塗られては削られ・・・・・・という時間の流れが封じ込められていることも感じるのです。

また近年の作品に絵がかれる、穏やかな光と、あわい影の合間にあるガラスの存在感が・・・・・・ガラスという物質にわれわれが感じるイメージをはるかに通り越して、胸にせまってくるのですよ。会場で印刷したパンフレットをいただきましたが(そしてパンフレットの印刷が決して悪いというわけでもないのですが)、実際の作品を目にすると、パンフやパソコンの液晶の画では及ばないほど、深い風合いを感じたわけです。

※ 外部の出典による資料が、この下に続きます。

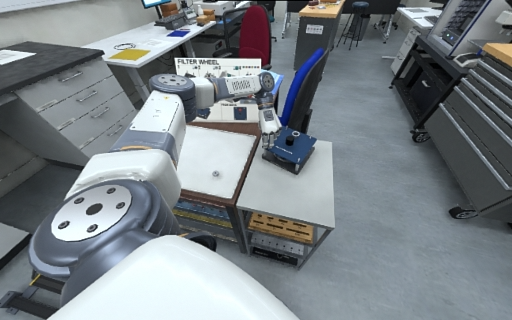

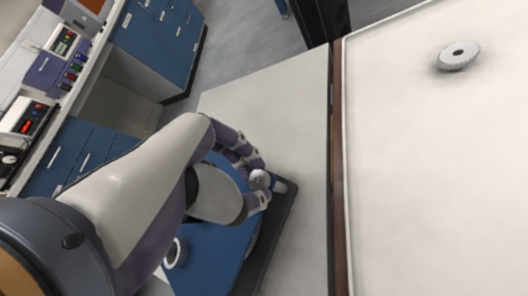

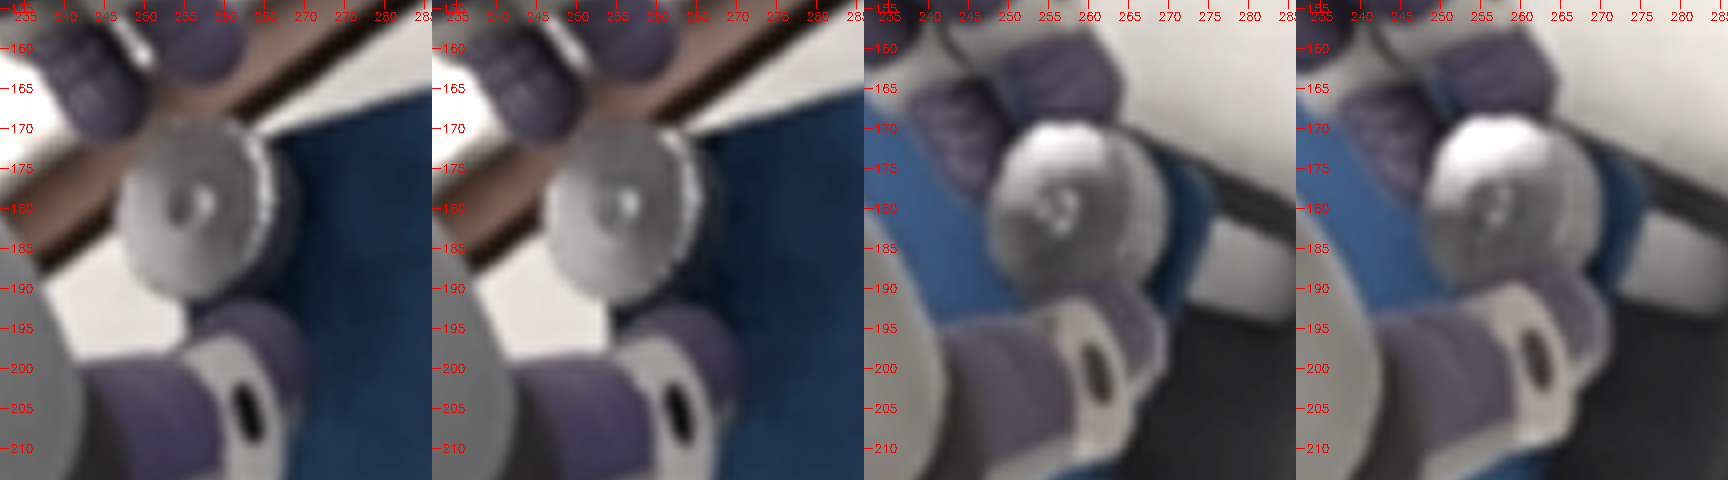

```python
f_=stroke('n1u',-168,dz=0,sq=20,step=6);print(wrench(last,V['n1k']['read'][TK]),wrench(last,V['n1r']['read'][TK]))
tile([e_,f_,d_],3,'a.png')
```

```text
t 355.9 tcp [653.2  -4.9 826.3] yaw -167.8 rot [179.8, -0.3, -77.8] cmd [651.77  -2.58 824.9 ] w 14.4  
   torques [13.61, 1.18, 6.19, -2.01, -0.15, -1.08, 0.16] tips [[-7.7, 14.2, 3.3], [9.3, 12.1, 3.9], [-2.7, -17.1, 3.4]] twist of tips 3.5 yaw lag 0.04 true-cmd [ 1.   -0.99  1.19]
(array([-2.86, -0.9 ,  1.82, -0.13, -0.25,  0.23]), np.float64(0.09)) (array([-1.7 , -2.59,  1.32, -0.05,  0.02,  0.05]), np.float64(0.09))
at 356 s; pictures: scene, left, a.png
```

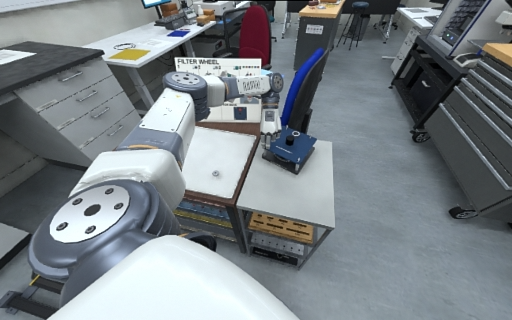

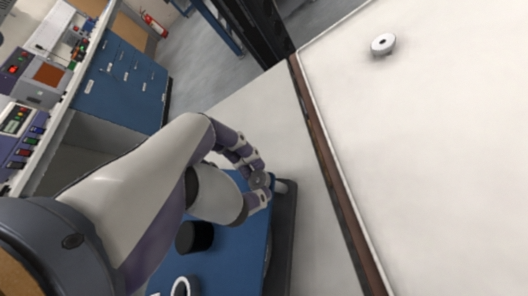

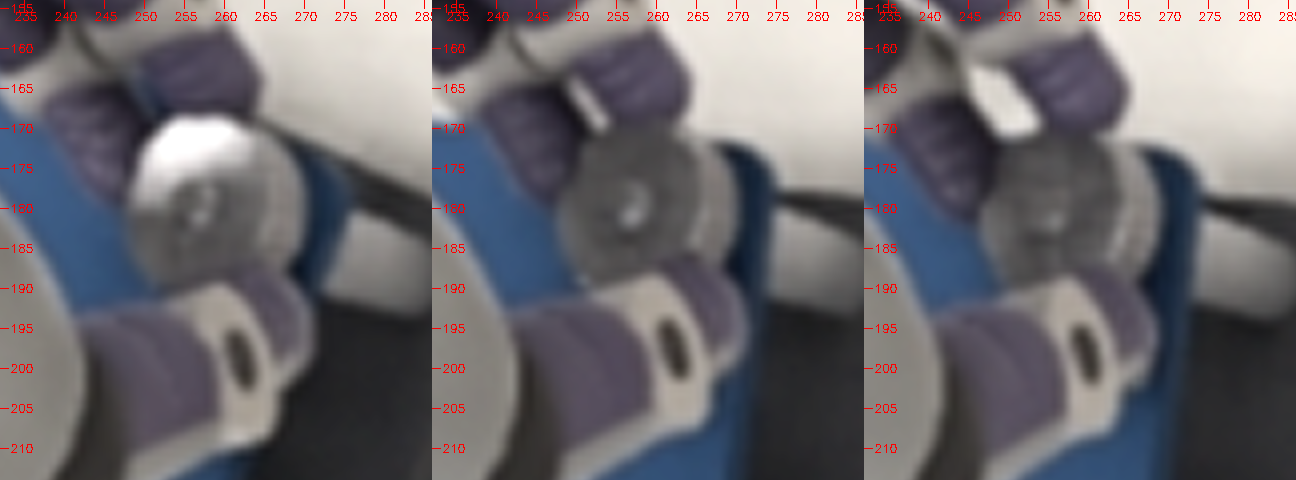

よく音楽はライブのほうがいい! などといいますが、ある種の絵画作品は、音楽などよりもよほど実物に接しない限り、本当の価値がぼやけてしまうものだと思うんです。金山先生の作品の美的な価値もまさにそういうところにあるとぼくは感じました。

女子美を訪問してから1ヶ月以上たった今のレビューになってしまいましたが、印象はいまでも鮮烈です。


なお、女子美大は、東京芸術大学が男性しか入学を許さないシステムだったので、女性専用の高度美術教育を与えるための場所として生まれたそうですよ。まぁ・・・おそらくは、ヌードモデルを使ったデッサンを男女が同じモデルで描くことは倫理的に問題と感じられてしまった・・・とかそういう手合いでしょうか。また、女子美は森ゆきえ先生の母校でもあるので、こちらにも不思議なご縁を感じました。